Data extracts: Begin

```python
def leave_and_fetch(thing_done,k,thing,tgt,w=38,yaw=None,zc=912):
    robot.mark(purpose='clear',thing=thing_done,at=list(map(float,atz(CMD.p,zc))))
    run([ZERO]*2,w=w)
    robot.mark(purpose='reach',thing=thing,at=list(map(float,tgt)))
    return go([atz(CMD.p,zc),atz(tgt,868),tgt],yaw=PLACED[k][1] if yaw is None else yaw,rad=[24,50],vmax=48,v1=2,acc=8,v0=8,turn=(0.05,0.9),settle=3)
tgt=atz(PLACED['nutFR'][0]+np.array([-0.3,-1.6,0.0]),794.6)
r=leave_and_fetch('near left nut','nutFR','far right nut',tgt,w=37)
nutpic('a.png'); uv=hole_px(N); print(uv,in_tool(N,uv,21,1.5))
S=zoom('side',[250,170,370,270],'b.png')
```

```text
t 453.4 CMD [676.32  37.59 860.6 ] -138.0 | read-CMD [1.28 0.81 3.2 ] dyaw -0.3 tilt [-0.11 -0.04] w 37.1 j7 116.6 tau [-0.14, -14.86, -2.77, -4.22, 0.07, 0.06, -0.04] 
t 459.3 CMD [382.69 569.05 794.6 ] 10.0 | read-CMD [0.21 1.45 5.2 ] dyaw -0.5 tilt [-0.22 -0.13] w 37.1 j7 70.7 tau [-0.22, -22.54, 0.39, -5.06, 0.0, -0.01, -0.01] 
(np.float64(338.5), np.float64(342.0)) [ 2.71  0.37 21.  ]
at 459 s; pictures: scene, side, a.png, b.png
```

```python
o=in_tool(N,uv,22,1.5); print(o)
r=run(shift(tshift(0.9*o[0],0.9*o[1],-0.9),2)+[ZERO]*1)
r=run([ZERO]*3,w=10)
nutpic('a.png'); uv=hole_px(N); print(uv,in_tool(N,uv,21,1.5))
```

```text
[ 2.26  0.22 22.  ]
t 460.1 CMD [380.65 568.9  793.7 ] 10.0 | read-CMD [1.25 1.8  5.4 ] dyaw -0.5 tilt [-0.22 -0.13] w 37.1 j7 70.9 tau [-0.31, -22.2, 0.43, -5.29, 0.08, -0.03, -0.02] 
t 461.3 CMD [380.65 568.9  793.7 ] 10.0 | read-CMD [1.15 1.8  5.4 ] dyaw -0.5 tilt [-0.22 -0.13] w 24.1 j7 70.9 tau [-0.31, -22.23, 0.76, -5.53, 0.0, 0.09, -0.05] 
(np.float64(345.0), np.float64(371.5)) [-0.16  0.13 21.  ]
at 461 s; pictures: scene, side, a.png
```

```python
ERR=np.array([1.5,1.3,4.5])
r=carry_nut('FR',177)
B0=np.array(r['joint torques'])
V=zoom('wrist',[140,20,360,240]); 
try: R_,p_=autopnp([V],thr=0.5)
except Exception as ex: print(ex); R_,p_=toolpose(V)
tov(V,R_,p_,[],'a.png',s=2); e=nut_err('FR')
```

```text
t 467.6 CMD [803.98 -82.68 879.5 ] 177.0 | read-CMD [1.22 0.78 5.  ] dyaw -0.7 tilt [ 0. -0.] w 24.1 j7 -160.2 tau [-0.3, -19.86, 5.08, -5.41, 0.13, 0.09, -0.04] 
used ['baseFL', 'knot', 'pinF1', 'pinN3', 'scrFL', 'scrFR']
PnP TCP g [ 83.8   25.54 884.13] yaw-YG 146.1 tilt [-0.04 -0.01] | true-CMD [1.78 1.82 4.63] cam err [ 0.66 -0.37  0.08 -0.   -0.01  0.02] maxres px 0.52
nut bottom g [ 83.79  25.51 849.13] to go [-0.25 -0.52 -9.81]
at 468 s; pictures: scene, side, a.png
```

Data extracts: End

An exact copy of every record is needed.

```python
def leave_and_fetch(thing_done,k,thing,tgt,w=38,yaw=None,zc=912):
    robot.mark(purpose='clear',thing=thing_done,at=list(map(float,atz(CMD.p,zc))))
    run([ZERO]*2,w=w)
    robot.mark(purpose='reach',thing=thing,at=list(map(float,tgt)))
    return go([atz(CMD.p,zc),atz(tgt,868),tgt],yaw=PLACED[k][1] if yaw is None else yaw,rad=[24,50],vmax=48,v1=2,acc=8,v0=8,turn=(0.05,0.9),settle=3)
tgt=atz(PLACED['nutFR'][0]+np.array([-0.3,-1.6,0.0]),794.6)
r=leave_and_fetch('near left nut','nutFR','far right nut',tgt,w=37)
nutpic('a.png'); uv=hole_px(N); print(uv,in_tool(N,uv,21,1.5))
S=zoom('side',[250,170,370,270],'b.png')
```

```text
t 453.4 CMD [676.32  37.59 860.6 ] -138.0 | read-CMD [1.28 0.81 3.2 ] dyaw -0.3 tilt [-0.11 -0.04] w 37.1 j7 116.6 tau [-0.14, -14.86, -2.77, -4.22, 0.07, 0.06, -0.04] 
t 459.3 CMD [382.69 569.05 794.6 ] 10.0 | read-CMD [0.21 1.45 5.2 ] dyaw -0.5 tilt [-0.22 -0.13] w 37.1 j7 70.7 tau [-0.22, -22.54, 0.39, -5.06, 0.0, -0.01, -0.01] 
(np.float64(338.5), np.float64(342.0)) [ 2.71  0.37 21.  ]
at 459 s; pictures: scene, side, a.png, b.png
```

```python
o=in_tool(N,uv,22,1.5); print(o)
r=run(shift(tshift(0.9*o[0],0.9*o[1],-0.9),2)+[ZERO]*1)
r=run([ZERO]*3,w=10)
nutpic('a.png'); uv=hole_px(N); print(uv,in_tool(N,uv,21,1.5))
```

```text
[ 2.26  0.22 22.  ]
t 460.1 CMD [380.65 568.9  793.7 ] 10.0 | read-CMD [1.25 1.8  5.4 ] dyaw -0.5 tilt [-0.22 -0.13] w 37.1 j7 70.9 tau [-0.31, -22.2, 0.43, -5.29, 0.08, -0.03, -0.02] 
t 461.3 CMD [380.65 568.9  793.7 ] 10.0 | read-CMD [1.15 1.8  5.4 ] dyaw -0.5 tilt [-0.22 -0.13] w 24.1 j7 70.9 tau [-0.31, -22.23, 0.76, -5.53, 0.0, 0.09, -0.05] 
(np.float64(345.0), np.float64(371.5)) [-0.16  0.13 21.  ]
at 461 s; pictures: scene, side, a.png
```

```python
ERR=np.array([1.5,1.3,4.5])
r=carry_nut('FR',177)
B0=np.array(r['joint torques'])
V=zoom('wrist',[140,20,360,240]); 
try: R_,p_=autopnp([V],thr=0.5)
except Exception as ex: print(ex); R_,p_=toolpose(V)
tov(V,R_,p_,[],'a.png',s=2); e=nut_err('FR')
```

```text
t 467.6 CMD [803.98 -82.68 879.5 ] 177.0 | read-CMD [1.22 0.78 5.  ] dyaw -0.7 tilt [ 0. -0.] w 24.1 j7 -160.2 tau [-0.3, -19.86, 5.08, -5.41, 0.13, 0.09, -0.04] 
used ['baseFL', 'knot', 'pinF1', 'pinN3', 'scrFL', 'scrFR']
PnP TCP g [ 83.8   25.54 884.13] yaw-YG 146.1 tilt [-0.04 -0.01] | true-CMD [1.78 1.82 4.63] cam err [ 0.66 -0.37  0.08 -0.   -0.01  0.02] maxres px 0.52
nut bottom g [ 83.79  25.51 849.13] to go [-0.25 -0.52 -9.81]
at 468 s; pictures: scene, side, a.png
```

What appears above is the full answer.